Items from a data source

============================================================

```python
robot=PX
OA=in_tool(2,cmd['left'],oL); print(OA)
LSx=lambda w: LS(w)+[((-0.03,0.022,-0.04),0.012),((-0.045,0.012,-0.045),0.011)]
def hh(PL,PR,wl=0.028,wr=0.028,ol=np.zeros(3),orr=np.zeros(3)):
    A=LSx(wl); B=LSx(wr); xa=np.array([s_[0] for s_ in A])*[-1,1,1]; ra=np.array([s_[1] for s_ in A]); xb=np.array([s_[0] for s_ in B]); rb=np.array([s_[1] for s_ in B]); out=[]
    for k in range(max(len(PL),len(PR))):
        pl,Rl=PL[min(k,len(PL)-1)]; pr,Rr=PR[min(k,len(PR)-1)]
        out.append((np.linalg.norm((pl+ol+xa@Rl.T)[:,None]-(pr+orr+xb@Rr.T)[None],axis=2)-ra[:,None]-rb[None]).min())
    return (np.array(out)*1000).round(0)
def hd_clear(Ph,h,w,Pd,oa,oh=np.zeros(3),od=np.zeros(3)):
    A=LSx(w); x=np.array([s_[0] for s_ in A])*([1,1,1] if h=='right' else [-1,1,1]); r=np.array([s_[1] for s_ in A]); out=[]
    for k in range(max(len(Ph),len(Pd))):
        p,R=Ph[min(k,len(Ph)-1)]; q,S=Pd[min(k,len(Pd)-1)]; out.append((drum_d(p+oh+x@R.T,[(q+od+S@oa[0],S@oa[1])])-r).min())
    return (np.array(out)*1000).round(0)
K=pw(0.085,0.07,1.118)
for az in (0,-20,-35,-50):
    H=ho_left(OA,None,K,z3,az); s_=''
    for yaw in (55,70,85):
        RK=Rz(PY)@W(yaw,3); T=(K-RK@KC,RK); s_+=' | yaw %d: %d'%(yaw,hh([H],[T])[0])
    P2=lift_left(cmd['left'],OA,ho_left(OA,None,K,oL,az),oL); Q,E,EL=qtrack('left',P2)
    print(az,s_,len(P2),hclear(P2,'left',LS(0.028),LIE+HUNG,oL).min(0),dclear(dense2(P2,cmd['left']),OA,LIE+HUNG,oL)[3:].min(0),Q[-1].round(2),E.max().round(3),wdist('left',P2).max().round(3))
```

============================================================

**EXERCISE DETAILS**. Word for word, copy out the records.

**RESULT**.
```python
robot=PX
OA=in_tool(2,cmd['left'],oL); print(OA)
LSx=lambda w: LS(w)+[((-0.03,0.022,-0.04),0.012),((-0.045,0.012,-0.045),0.011)]
def hh(PL,PR,wl=0.028,wr=0.028,ol=np.zeros(3),orr=np.zeros(3)):
    A=LSx(wl); B=LSx(wr); xa=np.array([s_[0] for s_ in A])*[-1,1,1]; ra=np.array([s_[1] for s_ in A]); xb=np.array([s_[0] for s_ in B]); rb=np.array([s_[1] for s_ in B]); out=[]
    for k in range(max(len(PL),len(PR))):
        pl,Rl=PL[min(k,len(PL)-1)]; pr,Rr=PR[min(k,len(PR)-1)]
        out.append((np.linalg.norm((pl+ol+xa@Rl.T)[:,None]-(pr+orr+xb@Rr.T)[None],axis=2)-ra[:,None]-rb[None]).min())
    return (np.array(out)*1000).round(0)
def hd_clear(Ph,h,w,Pd,oa,oh=np.zeros(3),od=np.zeros(3)):
    A=LSx(w); x=np.array([s_[0] for s_ in A])*([1,1,1] if h=='right' else [-1,1,1]); r=np.array([s_[1] for s_ in A]); out=[]
    for k in range(max(len(Ph),len(Pd))):
        p,R=Ph[min(k,len(Ph)-1)]; q,S=Pd[min(k,len(Pd)-1)]; out.append((drum_d(p+oh+x@R.T,[(q+od+S@oa[0],S@oa[1])])-r).min())
    return (np.array(out)*1000).round(0)
K=pw(0.085,0.07,1.118)
for az in (0,-20,-35,-50):
    H=ho_left(OA,None,K,z3,az); s_=''
    for yaw in (55,70,85):
        RK=Rz(PY)@W(yaw,3); T=(K-RK@KC,RK); s_+=' | yaw %d: %d'%(yaw,hh([H],[T])[0])
    P2=lift_left(cmd['left'],OA,ho_left(OA,None,K,oL,az),oL); Q,E,EL=qtrack('left',P2)
    print(az,s_,len(P2),hclear(P2,'left',LS(0.028),LIE+HUNG,oL).min(0),dclear(dense2(P2,cmd['left']),OA,LIE+HUNG,oL)[3:].min(0),Q[-1].round(2),E.max().round(3),wdist('left',P2).max().round(3))
```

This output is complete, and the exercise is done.